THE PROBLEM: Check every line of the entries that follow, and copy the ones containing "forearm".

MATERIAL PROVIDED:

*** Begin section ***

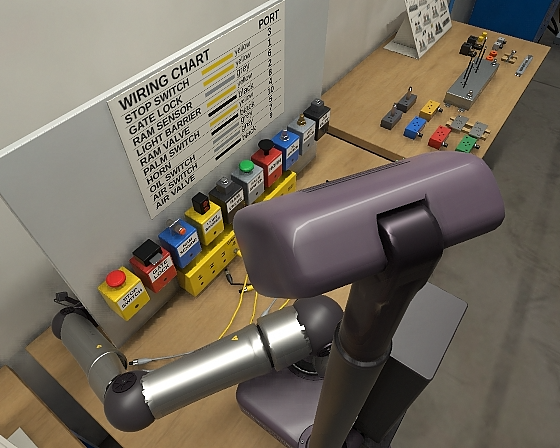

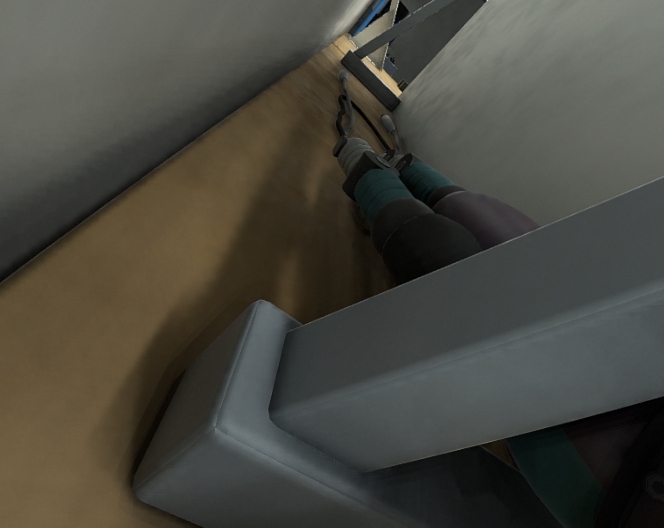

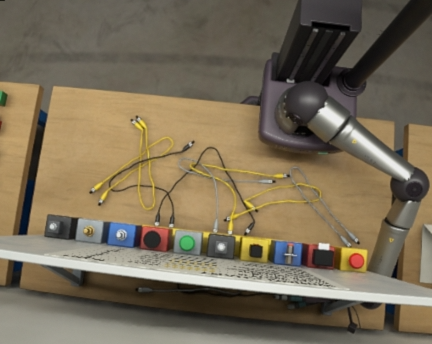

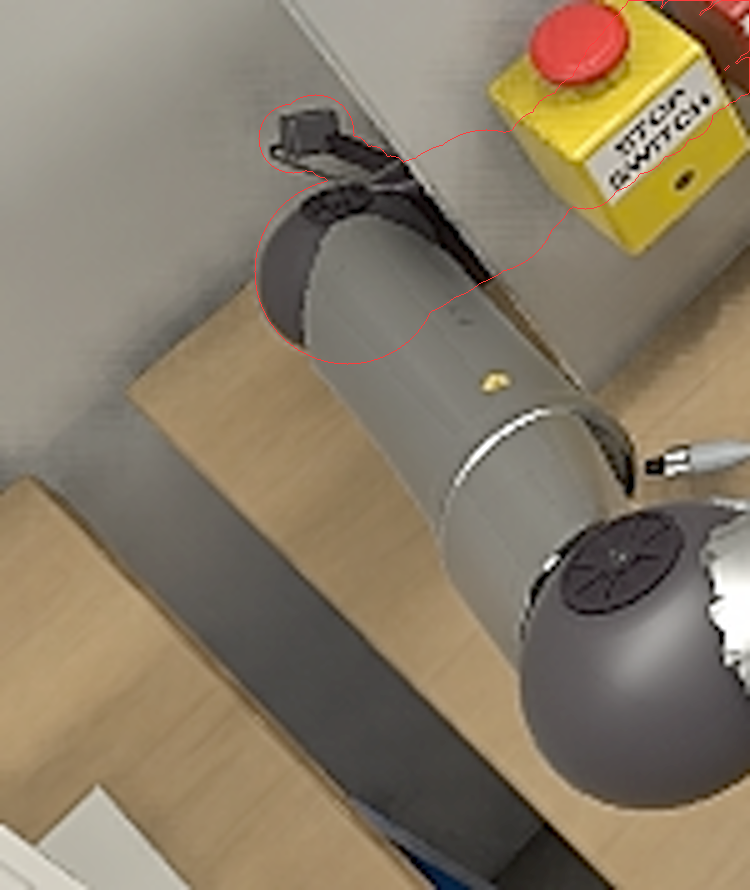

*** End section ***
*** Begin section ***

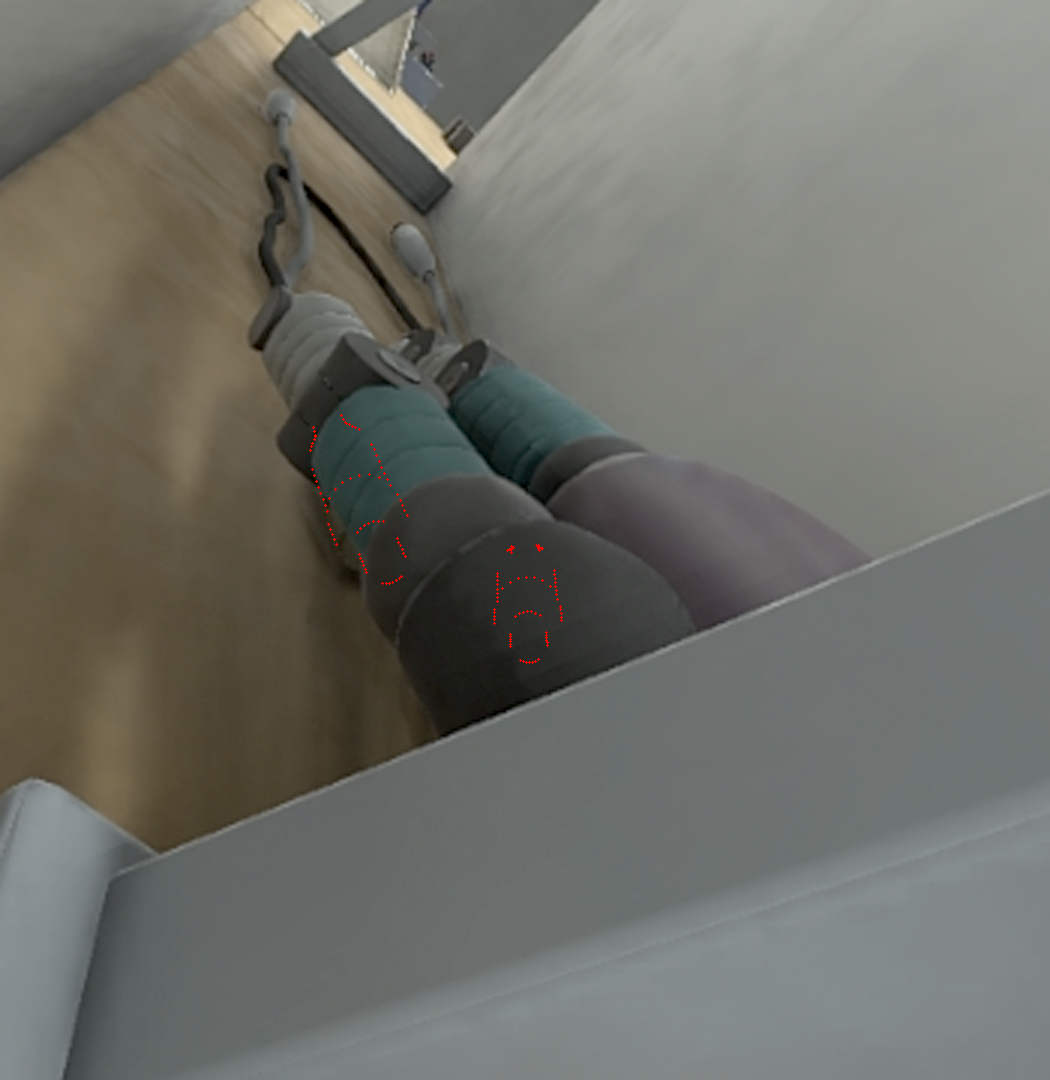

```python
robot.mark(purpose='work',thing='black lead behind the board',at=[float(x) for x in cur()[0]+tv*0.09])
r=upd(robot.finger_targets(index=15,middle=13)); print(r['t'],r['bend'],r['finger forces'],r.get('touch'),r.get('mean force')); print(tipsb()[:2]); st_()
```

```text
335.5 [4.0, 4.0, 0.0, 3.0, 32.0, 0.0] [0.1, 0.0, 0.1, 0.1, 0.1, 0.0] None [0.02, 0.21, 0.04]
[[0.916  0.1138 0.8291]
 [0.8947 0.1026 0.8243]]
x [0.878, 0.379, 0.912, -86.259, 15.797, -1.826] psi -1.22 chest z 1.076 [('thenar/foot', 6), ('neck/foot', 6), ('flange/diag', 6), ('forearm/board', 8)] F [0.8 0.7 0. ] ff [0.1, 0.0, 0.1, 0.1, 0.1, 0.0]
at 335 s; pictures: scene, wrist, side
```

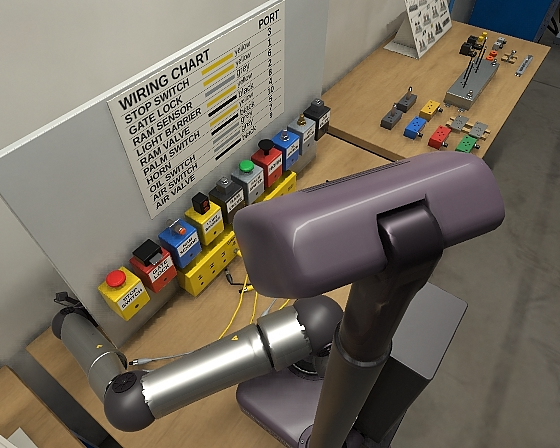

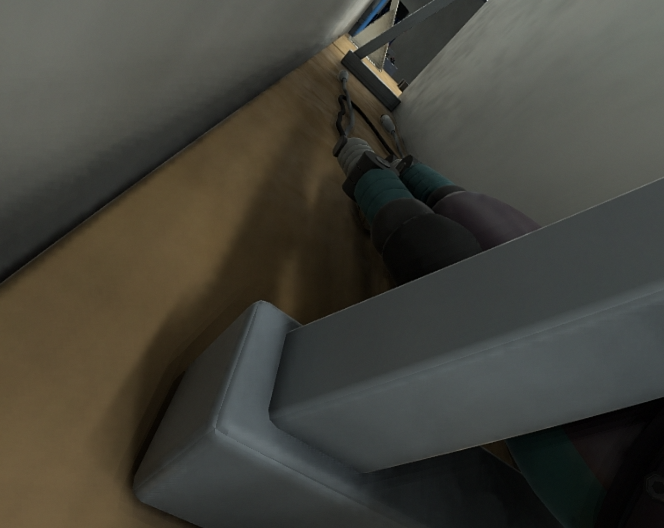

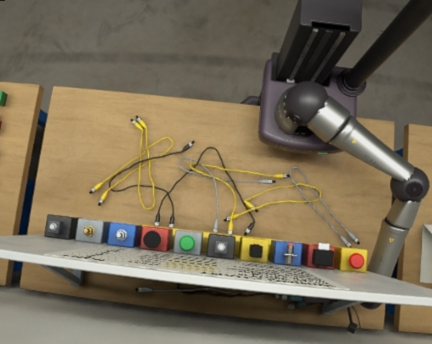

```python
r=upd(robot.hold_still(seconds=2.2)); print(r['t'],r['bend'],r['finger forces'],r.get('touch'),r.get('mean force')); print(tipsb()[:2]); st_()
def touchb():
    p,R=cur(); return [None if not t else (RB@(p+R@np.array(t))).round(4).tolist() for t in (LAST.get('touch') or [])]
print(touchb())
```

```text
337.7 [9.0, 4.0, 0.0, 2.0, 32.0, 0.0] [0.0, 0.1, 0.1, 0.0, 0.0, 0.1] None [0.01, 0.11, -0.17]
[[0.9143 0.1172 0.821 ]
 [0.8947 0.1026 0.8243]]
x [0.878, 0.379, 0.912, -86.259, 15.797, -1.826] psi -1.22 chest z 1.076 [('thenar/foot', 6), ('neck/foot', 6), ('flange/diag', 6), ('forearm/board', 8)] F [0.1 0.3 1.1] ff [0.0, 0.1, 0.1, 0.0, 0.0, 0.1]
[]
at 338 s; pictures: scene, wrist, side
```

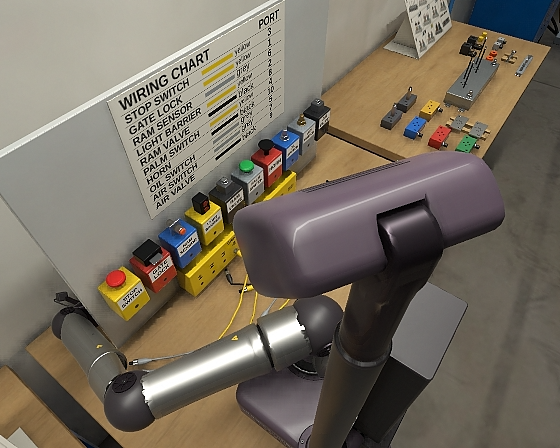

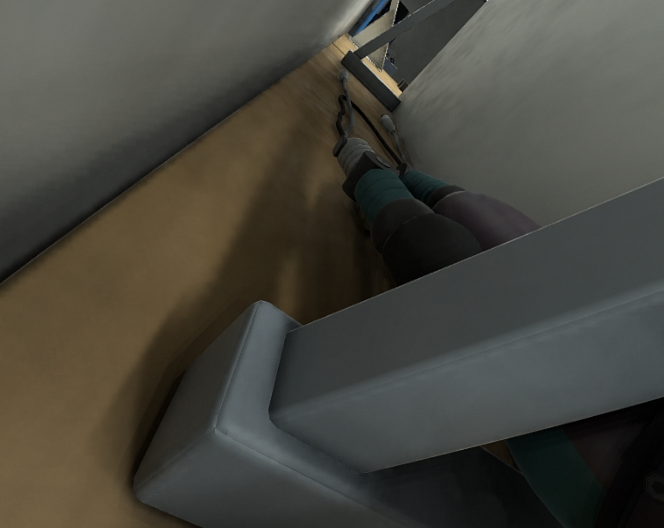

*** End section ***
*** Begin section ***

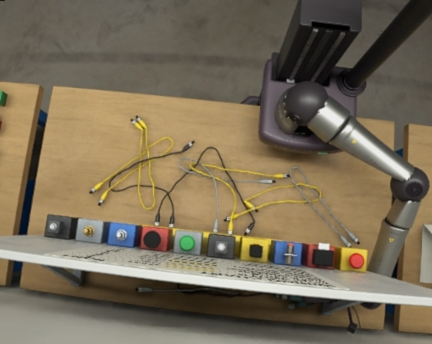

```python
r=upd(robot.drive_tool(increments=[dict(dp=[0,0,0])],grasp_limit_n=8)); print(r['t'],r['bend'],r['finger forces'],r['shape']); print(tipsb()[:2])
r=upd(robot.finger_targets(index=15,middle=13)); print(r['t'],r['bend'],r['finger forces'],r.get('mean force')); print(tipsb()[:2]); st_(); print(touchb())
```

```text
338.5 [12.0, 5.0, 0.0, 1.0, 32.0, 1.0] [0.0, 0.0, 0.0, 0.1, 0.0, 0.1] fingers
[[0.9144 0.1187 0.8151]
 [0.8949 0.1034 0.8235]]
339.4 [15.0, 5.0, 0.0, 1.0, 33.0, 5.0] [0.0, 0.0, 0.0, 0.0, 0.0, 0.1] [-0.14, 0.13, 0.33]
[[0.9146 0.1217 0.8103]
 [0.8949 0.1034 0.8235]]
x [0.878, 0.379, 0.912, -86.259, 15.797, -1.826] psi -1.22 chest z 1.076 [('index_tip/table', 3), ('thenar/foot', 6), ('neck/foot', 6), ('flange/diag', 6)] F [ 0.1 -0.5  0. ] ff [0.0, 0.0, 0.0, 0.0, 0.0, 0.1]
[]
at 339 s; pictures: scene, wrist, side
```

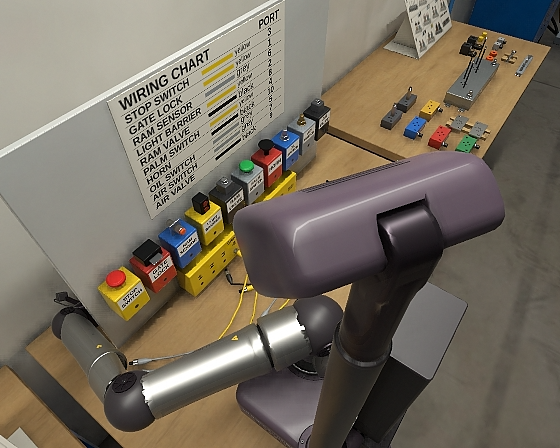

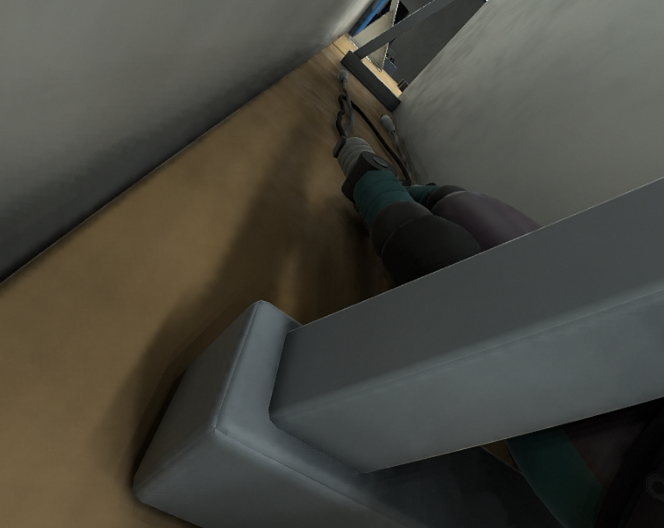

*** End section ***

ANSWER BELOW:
x [0.878, 0.379, 0.912, -86.259, 15.797, -1.826] psi -1.22 chest z 1.076 [('thenar/foot', 6), ('neck/foot', 6), ('flange/diag', 6), ('forearm/board', 8)] F [0.8 0.7 0. ] ff [0.1, 0.0, 0.1, 0.1, 0.1, 0.0]
x [0.878, 0.379, 0.912, -86.259, 15.797, -1.826] psi -1.22 chest z 1.076 [('thenar/foot', 6), ('neck/foot', 6), ('flange/diag', 6), ('forearm/board', 8)] F [0.1 0.3 1.1] ff [0.0, 0.1, 0.1, 0.0, 0.0, 0.1]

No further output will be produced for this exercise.